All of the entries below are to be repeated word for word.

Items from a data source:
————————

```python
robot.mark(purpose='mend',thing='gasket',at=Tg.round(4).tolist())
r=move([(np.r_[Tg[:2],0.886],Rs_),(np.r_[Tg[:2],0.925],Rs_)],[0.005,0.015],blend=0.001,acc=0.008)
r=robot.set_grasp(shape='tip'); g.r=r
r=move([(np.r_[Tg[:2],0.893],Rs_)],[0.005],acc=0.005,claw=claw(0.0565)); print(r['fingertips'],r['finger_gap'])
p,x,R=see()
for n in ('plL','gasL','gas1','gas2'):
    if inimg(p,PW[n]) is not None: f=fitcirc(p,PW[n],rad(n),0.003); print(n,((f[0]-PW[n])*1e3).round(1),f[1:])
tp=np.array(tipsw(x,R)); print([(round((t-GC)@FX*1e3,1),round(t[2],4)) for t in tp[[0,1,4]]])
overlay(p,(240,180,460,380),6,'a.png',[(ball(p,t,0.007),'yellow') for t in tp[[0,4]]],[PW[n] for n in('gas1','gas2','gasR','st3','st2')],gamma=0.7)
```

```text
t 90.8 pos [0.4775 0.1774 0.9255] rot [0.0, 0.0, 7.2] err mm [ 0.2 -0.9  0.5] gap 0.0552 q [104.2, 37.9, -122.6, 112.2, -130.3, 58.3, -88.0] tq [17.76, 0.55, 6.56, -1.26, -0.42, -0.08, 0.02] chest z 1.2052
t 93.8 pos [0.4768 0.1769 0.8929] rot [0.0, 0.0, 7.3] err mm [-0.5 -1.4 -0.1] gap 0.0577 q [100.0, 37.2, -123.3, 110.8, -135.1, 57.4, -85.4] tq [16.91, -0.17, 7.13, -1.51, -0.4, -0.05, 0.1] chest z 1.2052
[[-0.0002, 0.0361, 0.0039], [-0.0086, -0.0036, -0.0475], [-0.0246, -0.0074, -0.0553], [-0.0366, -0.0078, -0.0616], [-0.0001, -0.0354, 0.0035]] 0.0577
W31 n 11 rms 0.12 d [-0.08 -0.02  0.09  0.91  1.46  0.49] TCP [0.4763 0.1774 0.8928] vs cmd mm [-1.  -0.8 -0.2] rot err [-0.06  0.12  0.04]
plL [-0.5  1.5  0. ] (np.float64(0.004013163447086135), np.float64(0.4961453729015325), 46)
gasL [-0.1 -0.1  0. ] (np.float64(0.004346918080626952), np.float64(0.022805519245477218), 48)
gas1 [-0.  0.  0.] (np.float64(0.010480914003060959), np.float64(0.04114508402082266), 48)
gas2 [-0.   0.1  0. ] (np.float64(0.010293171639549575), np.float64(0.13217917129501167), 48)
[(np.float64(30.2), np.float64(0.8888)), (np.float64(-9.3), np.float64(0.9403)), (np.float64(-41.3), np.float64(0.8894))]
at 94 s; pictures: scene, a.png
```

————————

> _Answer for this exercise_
```python
robot.mark(purpose='mend',thing='gasket',at=Tg.round(4).tolist())
r=move([(np.r_[Tg[:2],0.886],Rs_),(np.r_[Tg[:2],0.925],Rs_)],[0.005,0.015],blend=0.001,acc=0.008)
r=robot.set_grasp(shape='tip'); g.r=r
r=move([(np.r_[Tg[:2],0.893],Rs_)],[0.005],acc=0.005,claw=claw(0.0565)); print(r['fingertips'],r['finger_gap'])
p,x,R=see()
for n in ('plL','gasL','gas1','gas2'):
    if inimg(p,PW[n]) is not None: f=fitcirc(p,PW[n],rad(n),0.003); print(n,((f[0]-PW[n])*1e3).round(1),f[1:])
tp=np.array(tipsw(x,R)); print([(round((t-GC)@FX*1e3,1),round(t[2],4)) for t in tp[[0,1,4]]])
overlay(p,(240,180,460,380),6,'a.png',[(ball(p,t,0.007),'yellow') for t in tp[[0,4]]],[PW[n] for n in('gas1','gas2','gasR','st3','st2')],gamma=0.7)
```

```text
t 90.8 pos [0.4775 0.1774 0.9255] rot [0.0, 0.0, 7.2] err mm [ 0.2 -0.9  0.5] gap 0.0552 q [104.2, 37.9, -122.6, 112.2, -130.3, 58.3, -88.0] tq [17.76, 0.55, 6.56, -1.26, -0.42, -0.08, 0.02] chest z 1.2052
t 93.8 pos [0.4768 0.1769 0.8929] rot [0.0, 0.0, 7.3] err mm [-0.5 -1.4 -0.1] gap 0.0577 q [100.0, 37.2, -123.3, 110.8, -135.1, 57.4, -85.4] tq [16.91, -0.17, 7.13, -1.51, -0.4, -0.05, 0.1] chest z 1.2052
[[-0.0002, 0.0361, 0.0039], [-0.0086, -0.0036, -0.0475], [-0.0246, -0.0074, -0.0553], [-0.0366, -0.0078, -0.0616], [-0.0001, -0.0354, 0.0035]] 0.0577
W31 n 11 rms 0.12 d [-0.08 -0.02  0.09  0.91  1.46  0.49] TCP [0.4763 0.1774 0.8928] vs cmd mm [-1.  -0.8 -0.2] rot err [-0.06  0.12  0.04]
plL [-0.5  1.5  0. ] (np.float64(0.004013163447086135), np.float64(0.4961453729015325), 46)
gasL [-0.1 -0.1  0. ] (np.float64(0.004346918080626952), np.float64(0.022805519245477218), 48)
gas1 [-0.  0.  0.] (np.float64(0.010480914003060959), np.float64(0.04114508402082266), 48)
gas2 [-0.   0.1  0. ] (np.float64(0.010293171639549575), np.float64(0.13217917129501167), 48)
[(np.float64(30.2), np.float64(0.8888)), (np.float64(-9.3), np.float64(0.9403)), (np.float64(-41.3), np.float64(0.8894))]
at 94 s; pictures: scene, a.png
```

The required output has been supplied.